DRYCLEAN: AN ADDICT’S STORY
nytheatre.com review by Tim Cusack
August 15, 2002
Ah, Ludlow Street, le
bouelvard des reves de la vie boheme. O’Neill had his flophouses and
bars of Downtown Manhattan and the West Village in which to look for
redemption in the desiccated faces of society’s rejects; Andrew Bauer
has this stretch of the Good Old Lower East Side. Once the domain of
alternative theatre makers and junkies (not necessarily mutually
exclusive categories), it’s now a playground for the young privileged
class. Bohemia is dead; long live its deloused simulacrum.In some ways Dryclean: An Addict’s Story presents a mirror image of this process. It is rank, vomitus-encrusted existence transfigured into drama fit for the intellectual gentility. Like O’Neill, Bauer seems to be drawing on personal experience from the safe distance of years and sobriety for this phantasmagoric story of an addict’s last fix. And like the daddy of serious American drama, Bauer is attempting to illumine his lowlifes with mytho-poetic transcendence. Of course, part of the play’s point is you can’t create anything as an artist/addict unless you "kick." That the play exists at all in its present form would seem to be a testament to the truth of this axiom. The extent to which all of this works for you greatly depends on your relationship to the social processes alluded to above and your tolerance for a shot of sweetening spirituality being used to cut the acrid bite of reality.

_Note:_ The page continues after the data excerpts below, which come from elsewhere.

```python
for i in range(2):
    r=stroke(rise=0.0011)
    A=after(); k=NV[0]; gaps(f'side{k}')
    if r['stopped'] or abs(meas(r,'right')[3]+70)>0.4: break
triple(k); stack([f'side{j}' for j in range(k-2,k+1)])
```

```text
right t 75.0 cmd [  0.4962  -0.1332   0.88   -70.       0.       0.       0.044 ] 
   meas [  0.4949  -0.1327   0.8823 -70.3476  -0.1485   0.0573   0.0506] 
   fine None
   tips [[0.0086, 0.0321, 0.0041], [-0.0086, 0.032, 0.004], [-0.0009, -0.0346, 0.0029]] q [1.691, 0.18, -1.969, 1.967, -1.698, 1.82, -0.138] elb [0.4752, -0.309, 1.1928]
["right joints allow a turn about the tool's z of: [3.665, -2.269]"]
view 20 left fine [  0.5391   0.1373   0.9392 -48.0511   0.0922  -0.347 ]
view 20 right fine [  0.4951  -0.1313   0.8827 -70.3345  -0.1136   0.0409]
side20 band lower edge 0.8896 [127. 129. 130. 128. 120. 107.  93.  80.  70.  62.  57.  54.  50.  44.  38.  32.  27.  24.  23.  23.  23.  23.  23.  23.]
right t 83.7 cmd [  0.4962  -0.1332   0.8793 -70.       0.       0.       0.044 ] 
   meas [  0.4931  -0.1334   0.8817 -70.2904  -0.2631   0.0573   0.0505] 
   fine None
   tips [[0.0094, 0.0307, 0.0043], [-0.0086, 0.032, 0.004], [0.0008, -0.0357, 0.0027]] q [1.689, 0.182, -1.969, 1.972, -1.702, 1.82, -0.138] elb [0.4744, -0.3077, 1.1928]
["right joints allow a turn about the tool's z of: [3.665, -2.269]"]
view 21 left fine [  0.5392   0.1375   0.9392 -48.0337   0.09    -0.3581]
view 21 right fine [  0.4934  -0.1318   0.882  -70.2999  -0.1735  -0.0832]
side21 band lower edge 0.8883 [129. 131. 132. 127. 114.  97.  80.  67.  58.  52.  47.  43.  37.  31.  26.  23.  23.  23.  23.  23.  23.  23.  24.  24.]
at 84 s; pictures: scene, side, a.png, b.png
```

Personally, I’m fine with this aesthetic strategy, as long as it doesn’t tip over into preciousness or pretension. Bauer’s play, thankfully, does neither, largely because of its narrative drive and the surprising amount of humor he distills from the situation. By keeping the play focused on the immediate narcotic need of his lead character Brendon (Jason Bauer) to score those final bags of the "white lady" before the arrival of the mysterious Sandman (the Iceman’s younger brother?), Bauer keeps the dramatic tension skillfully coiled. And by never letting us forget the dramatic consequences of the action—either Brandon will get enough drugs to ease his transition out of the city and into rehab or he will get enough drugs to obliterate himself—he also manages to invest us in its outcome. The humor comes largely courtesy of the ghost of Brandon’s deceased best friend Doberman (Richard Herron, in a play-stealing performance), a literally dopey, endearing fellow sent to Brandon with one last message from the great beyond.